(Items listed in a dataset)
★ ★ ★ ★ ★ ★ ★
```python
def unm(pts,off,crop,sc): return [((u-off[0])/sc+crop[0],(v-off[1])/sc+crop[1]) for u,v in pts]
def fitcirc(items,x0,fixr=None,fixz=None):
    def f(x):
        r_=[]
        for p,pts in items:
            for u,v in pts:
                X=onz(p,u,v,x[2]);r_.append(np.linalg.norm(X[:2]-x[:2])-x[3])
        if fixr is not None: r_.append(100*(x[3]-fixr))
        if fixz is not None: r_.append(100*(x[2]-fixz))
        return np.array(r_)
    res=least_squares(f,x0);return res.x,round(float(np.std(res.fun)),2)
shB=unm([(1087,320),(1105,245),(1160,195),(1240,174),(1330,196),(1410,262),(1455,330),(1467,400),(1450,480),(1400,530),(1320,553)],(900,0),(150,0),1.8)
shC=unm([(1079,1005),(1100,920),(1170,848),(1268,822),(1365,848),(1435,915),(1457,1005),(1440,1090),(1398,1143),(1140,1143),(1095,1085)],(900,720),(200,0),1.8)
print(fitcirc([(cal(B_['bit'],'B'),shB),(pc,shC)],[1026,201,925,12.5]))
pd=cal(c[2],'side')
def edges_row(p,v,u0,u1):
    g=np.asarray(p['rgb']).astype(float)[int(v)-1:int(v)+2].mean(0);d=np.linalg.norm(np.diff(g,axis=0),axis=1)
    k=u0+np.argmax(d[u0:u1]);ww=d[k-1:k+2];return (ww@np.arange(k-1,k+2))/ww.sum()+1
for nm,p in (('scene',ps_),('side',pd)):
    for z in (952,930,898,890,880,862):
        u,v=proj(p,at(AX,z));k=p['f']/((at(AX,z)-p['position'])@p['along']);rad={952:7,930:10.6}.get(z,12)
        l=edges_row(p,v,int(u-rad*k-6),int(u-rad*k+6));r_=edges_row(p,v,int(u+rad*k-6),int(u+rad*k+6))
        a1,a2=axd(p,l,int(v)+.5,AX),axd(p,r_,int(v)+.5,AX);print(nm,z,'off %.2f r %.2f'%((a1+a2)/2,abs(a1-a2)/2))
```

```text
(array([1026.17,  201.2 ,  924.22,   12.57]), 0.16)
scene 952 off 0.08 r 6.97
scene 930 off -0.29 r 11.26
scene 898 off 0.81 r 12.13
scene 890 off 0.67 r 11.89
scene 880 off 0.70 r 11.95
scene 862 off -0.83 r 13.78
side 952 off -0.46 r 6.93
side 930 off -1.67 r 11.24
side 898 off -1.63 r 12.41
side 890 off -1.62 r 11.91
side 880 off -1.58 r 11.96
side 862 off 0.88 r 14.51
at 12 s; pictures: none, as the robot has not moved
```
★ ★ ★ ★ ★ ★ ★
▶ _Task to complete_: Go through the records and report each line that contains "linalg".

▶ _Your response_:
                X=onz(p,u,v,x[2]);r_.append(np.linalg.norm(X[:2]-x[:2])-x[3])
    g=np.asarray(p['rgb']).astype(float)[int(v)-1:int(v)+2].mean(0);d=np.linalg.norm(np.diff(g,axis=0),axis=1)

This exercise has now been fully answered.